Today, you can have a narrow movement, a tiny movement, a movement in a silo. Your movement can be known by ten or twenty or a thousand people, people in your community or people around the world. And most often, it can be the people you work with or for, or those who work for you.
The Web connects people. That’s what it does. And movements take connected people and make change.
What marketers and organizers and people who care are discovering is that they can ignite a micromovement and then be propelled by the people who choose to follow it.
The key elements in creating a micromovement consist of five things to do… and six leadership principles.
Five Things to Do
1. Publish a manifesto.
Give it away and make it easy for the manifesto to spread far and wide. It doesn’t have to be printed or even written. But it’s a mantra and a motto and a way of looking at the world. It unites your tribe members and gives them a structure.
2. Make it easy for your followers to connect with you.
It could be as simple as visiting you or e-mailing you or watching you on television. Or it could be as rich and complex as interacting with you on Facebook or joining your social network on Ning.
3. Make it easy for your followers to connect with one another.
There’s that little nod that one restaurant regular gives to another recognized regular. Or the shared drink in an airport lounge. Even better is the camaraderie developed by volunteers on a political campaign or insiders involved in a new product launch. Great leaders figure out how to make these interactions happen.

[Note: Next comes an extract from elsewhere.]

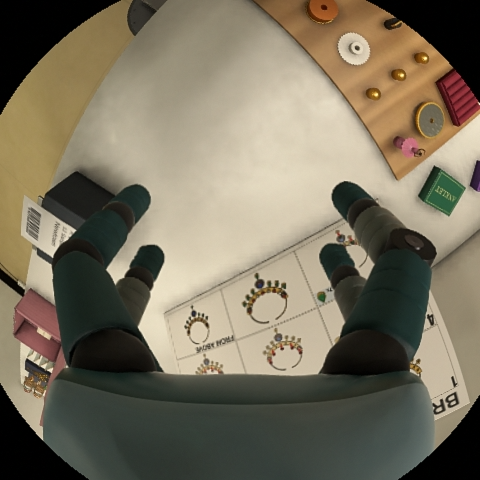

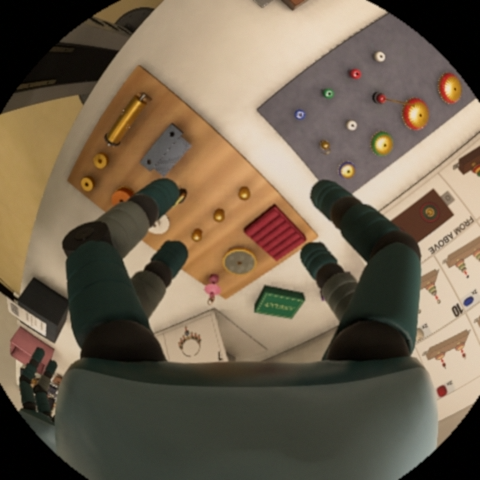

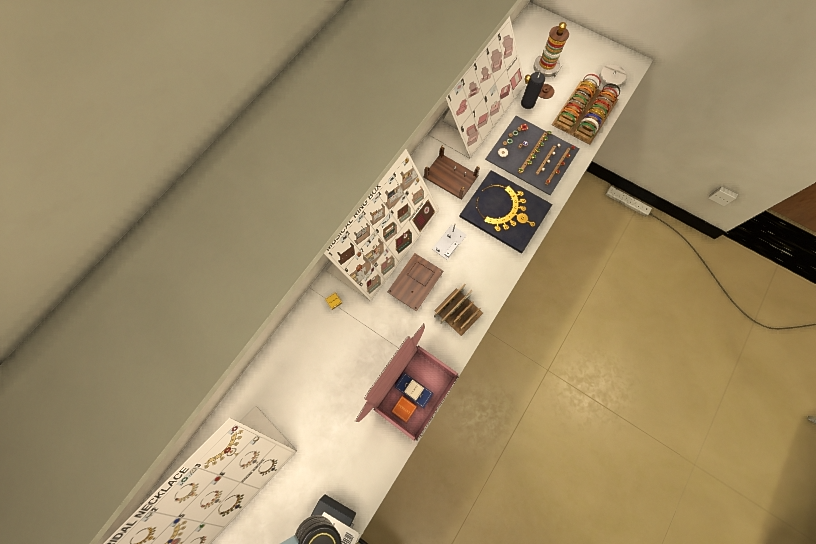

4. Realize that money is not the point of a movement.
Money exists merely to enable it. The moment you try to cash out is the moment you stunt the growth of your movement.
5. Track your progress.
Do it publicly and create pathways for your followers to contribute to that progress.
Six Leadership Principles
Principles
1. Transparency is the only option
2. Your movement needs to be bigger than you
3. Movements that grow, thrive
4. Movements are made most clear when compared to the status quo or to movements that work to push the other direction i.e. when they are noticebly different, not the same as another movement
5. Exclude outsiders (a powerful force is who is not part of the movement)
6. Tearing others down is never to a movement as helpful as building followers up
Leadership is not about you, it’s about the people around you. It’s about driving a movement forward, and building a community around it.
Leadership is stepping up because no one else is.